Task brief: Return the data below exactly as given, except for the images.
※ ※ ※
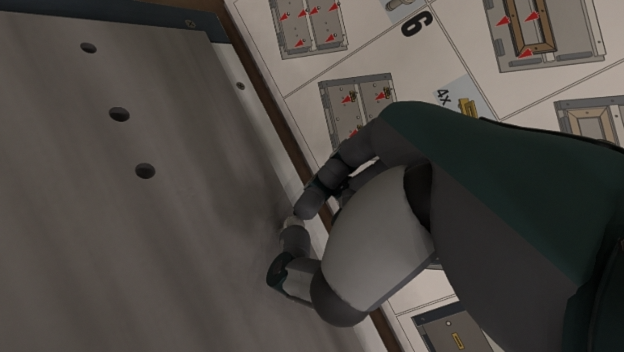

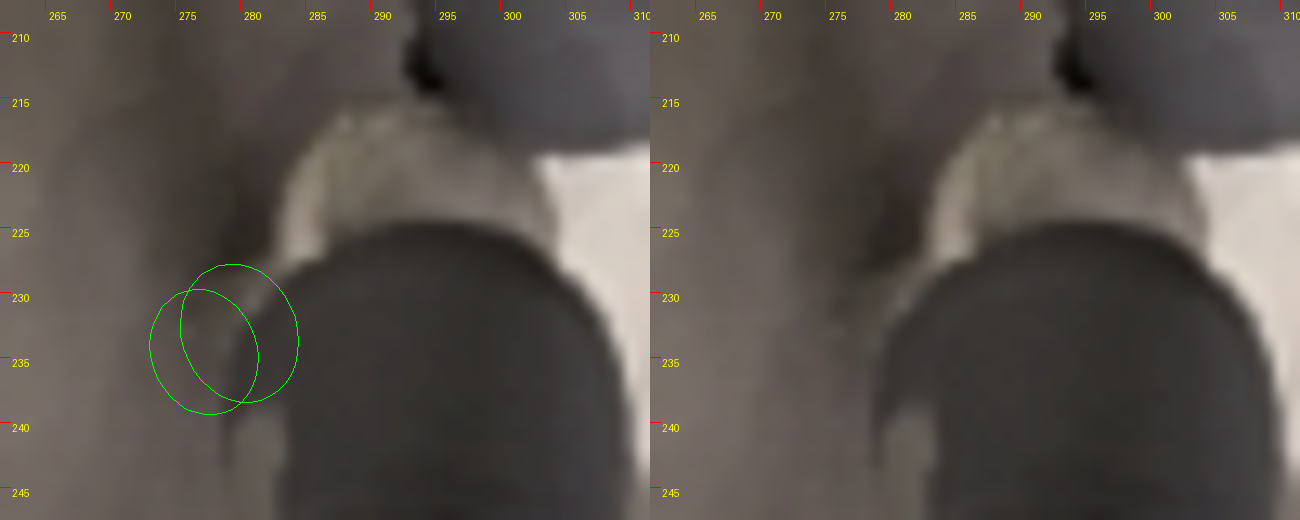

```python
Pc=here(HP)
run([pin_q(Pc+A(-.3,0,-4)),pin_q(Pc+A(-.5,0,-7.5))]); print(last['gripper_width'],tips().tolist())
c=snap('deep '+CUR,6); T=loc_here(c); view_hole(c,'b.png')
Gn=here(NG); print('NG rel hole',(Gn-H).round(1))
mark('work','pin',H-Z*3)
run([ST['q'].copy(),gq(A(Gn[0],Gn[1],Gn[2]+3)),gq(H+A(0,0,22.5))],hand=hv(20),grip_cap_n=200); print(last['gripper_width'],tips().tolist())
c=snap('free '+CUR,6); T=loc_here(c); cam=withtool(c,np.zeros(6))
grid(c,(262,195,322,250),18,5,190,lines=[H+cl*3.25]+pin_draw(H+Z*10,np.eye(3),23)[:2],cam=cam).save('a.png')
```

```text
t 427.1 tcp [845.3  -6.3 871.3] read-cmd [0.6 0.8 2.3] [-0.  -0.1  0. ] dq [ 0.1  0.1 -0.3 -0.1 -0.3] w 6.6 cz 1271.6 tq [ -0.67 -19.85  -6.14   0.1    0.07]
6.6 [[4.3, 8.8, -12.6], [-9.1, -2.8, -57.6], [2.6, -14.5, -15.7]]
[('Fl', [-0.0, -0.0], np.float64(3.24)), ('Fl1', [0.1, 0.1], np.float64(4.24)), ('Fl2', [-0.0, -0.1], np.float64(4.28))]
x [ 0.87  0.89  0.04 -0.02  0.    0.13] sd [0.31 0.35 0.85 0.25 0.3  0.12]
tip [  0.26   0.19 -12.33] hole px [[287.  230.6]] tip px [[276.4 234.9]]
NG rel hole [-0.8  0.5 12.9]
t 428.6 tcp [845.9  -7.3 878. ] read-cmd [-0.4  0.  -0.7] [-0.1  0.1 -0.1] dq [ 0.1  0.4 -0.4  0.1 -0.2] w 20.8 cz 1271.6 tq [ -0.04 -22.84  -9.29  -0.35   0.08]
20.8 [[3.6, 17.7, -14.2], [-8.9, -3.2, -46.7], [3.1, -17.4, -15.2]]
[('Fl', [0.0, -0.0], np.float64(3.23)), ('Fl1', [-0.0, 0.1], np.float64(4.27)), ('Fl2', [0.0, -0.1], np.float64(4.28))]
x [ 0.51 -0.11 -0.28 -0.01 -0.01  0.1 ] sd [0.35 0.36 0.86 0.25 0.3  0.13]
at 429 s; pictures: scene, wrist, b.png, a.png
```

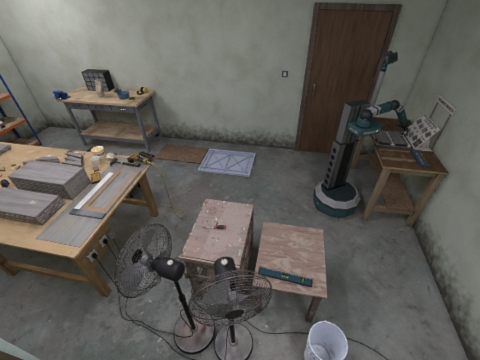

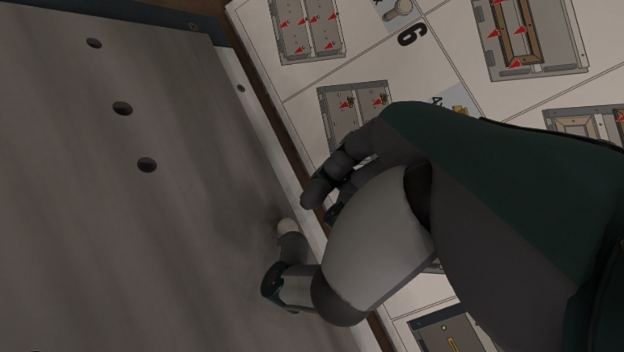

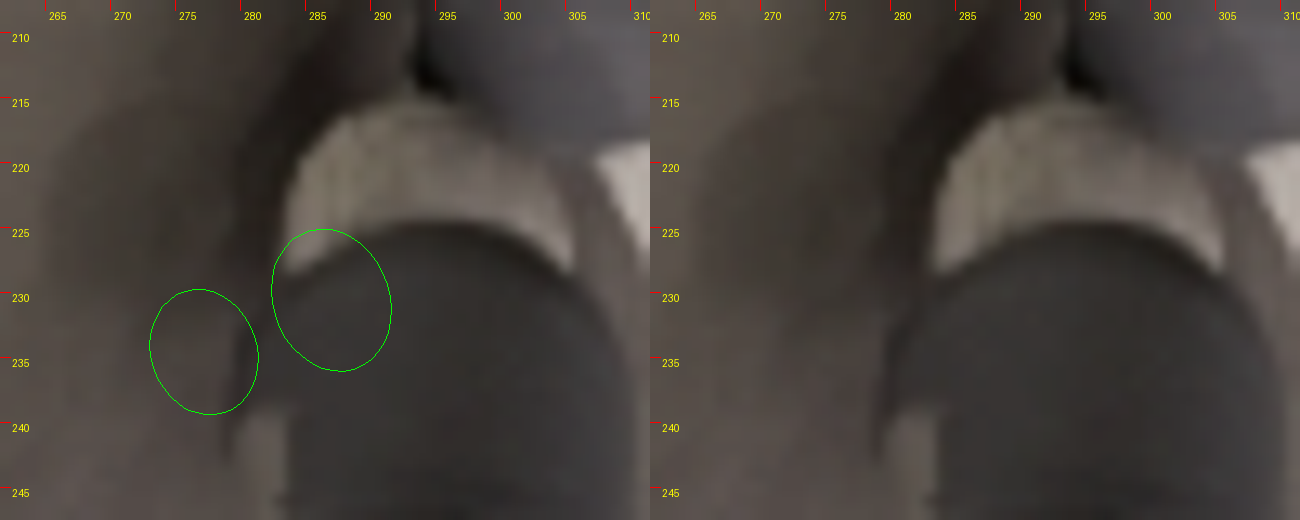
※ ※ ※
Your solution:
```python
Pc=here(HP)
run([pin_q(Pc+A(-.3,0,-4)),pin_q(Pc+A(-.5,0,-7.5))]); print(last['gripper_width'],tips().tolist())
c=snap('deep '+CUR,6); T=loc_here(c); view_hole(c,'b.png')
Gn=here(NG); print('NG rel hole',(Gn-H).round(1))
mark('work','pin',H-Z*3)
run([ST['q'].copy(),gq(A(Gn[0],Gn[1],Gn[2]+3)),gq(H+A(0,0,22.5))],hand=hv(20),grip_cap_n=200); print(last['gripper_width'],tips().tolist())
c=snap('free '+CUR,6); T=loc_here(c); cam=withtool(c,np.zeros(6))
grid(c,(262,195,322,250),18,5,190,lines=[H+cl*3.25]+pin_draw(H+Z*10,np.eye(3),23)[:2],cam=cam).save('a.png')
```

```text
t 427.1 tcp [845.3  -6.3 871.3] read-cmd [0.6 0.8 2.3] [-0.  -0.1  0. ] dq [ 0.1  0.1 -0.3 -0.1 -0.3] w 6.6 cz 1271.6 tq [ -0.67 -19.85  -6.14   0.1    0.07]
6.6 [[4.3, 8.8, -12.6], [-9.1, -2.8, -57.6], [2.6, -14.5, -15.7]]
[('Fl', [-0.0, -0.0], np.float64(3.24)), ('Fl1', [0.1, 0.1], np.float64(4.24)), ('Fl2', [-0.0, -0.1], np.float64(4.28))]
x [ 0.87  0.89  0.04 -0.02  0.    0.13] sd [0.31 0.35 0.85 0.25 0.3  0.12]
tip [  0.26   0.19 -12.33] hole px [[287.  230.6]] tip px [[276.4 234.9]]
NG rel hole [-0.8  0.5 12.9]
t 428.6 tcp [845.9  -7.3 878. ] read-cmd [-0.4  0.  -0.7] [-0.1  0.1 -0.1] dq [ 0.1  0.4 -0.4  0.1 -0.2] w 20.8 cz 1271.6 tq [ -0.04 -22.84  -9.29  -0.35   0.08]
20.8 [[3.6, 17.7, -14.2], [-8.9, -3.2, -46.7], [3.1, -17.4, -15.2]]
[('Fl', [0.0, -0.0], np.float64(3.23)), ('Fl1', [-0.0, 0.1], np.float64(4.27)), ('Fl2', [0.0, -0.1], np.float64(4.28))]
x [ 0.51 -0.11 -0.28 -0.01 -0.01  0.1 ] sd [0.35 0.36 0.86 0.25 0.3  0.13]
at 429 s; pictures: scene, wrist, b.png, a.png
```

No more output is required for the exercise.